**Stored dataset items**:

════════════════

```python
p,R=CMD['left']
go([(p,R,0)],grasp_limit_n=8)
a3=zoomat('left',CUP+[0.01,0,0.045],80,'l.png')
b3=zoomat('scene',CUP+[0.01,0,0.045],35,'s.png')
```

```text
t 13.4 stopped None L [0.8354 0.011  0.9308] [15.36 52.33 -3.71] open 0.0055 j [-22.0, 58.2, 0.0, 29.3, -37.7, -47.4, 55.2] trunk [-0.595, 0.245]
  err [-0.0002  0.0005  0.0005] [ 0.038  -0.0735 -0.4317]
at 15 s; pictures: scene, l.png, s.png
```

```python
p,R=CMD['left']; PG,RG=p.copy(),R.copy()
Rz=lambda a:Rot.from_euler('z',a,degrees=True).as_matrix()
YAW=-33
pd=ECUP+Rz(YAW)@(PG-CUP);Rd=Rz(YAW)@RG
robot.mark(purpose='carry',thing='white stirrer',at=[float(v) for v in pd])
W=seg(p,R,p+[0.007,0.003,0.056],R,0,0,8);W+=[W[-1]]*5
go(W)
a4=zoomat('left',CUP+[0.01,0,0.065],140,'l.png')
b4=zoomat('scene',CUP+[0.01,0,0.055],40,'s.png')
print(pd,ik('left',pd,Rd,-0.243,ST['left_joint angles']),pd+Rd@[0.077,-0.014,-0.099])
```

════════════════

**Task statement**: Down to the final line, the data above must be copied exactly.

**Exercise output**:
```python
p,R=CMD['left']
go([(p,R,0)],grasp_limit_n=8)
a3=zoomat('left',CUP+[0.01,0,0.045],80,'l.png')
b3=zoomat('scene',CUP+[0.01,0,0.045],35,'s.png')
```

```text
t 13.4 stopped None L [0.8354 0.011  0.9308] [15.36 52.33 -3.71] open 0.0055 j [-22.0, 58.2, 0.0, 29.3, -37.7, -47.4, 55.2] trunk [-0.595, 0.245]
  err [-0.0002  0.0005  0.0005] [ 0.038  -0.0735 -0.4317]
at 15 s; pictures: scene, l.png, s.png
```

```python
p,R=CMD['left']; PG,RG=p.copy(),R.copy()
Rz=lambda a:Rot.from_euler('z',a,degrees=True).as_matrix()
YAW=-33
pd=ECUP+Rz(YAW)@(PG-CUP);Rd=Rz(YAW)@RG
robot.mark(purpose='carry',thing='white stirrer',at=[float(v) for v in pd])
W=seg(p,R,p+[0.007,0.003,0.056],R,0,0,8);W+=[W[-1]]*5
go(W)
a4=zoomat('left',CUP+[0.01,0,0.065],140,'l.png')
b4=zoomat('scene',CUP+[0.01,0,0.055],40,'s.png')
print(pd,ik('left',pd,Rd,-0.243,ST['left_joint angles']),pd+Rd@[0.077,-0.014,-0.099])
```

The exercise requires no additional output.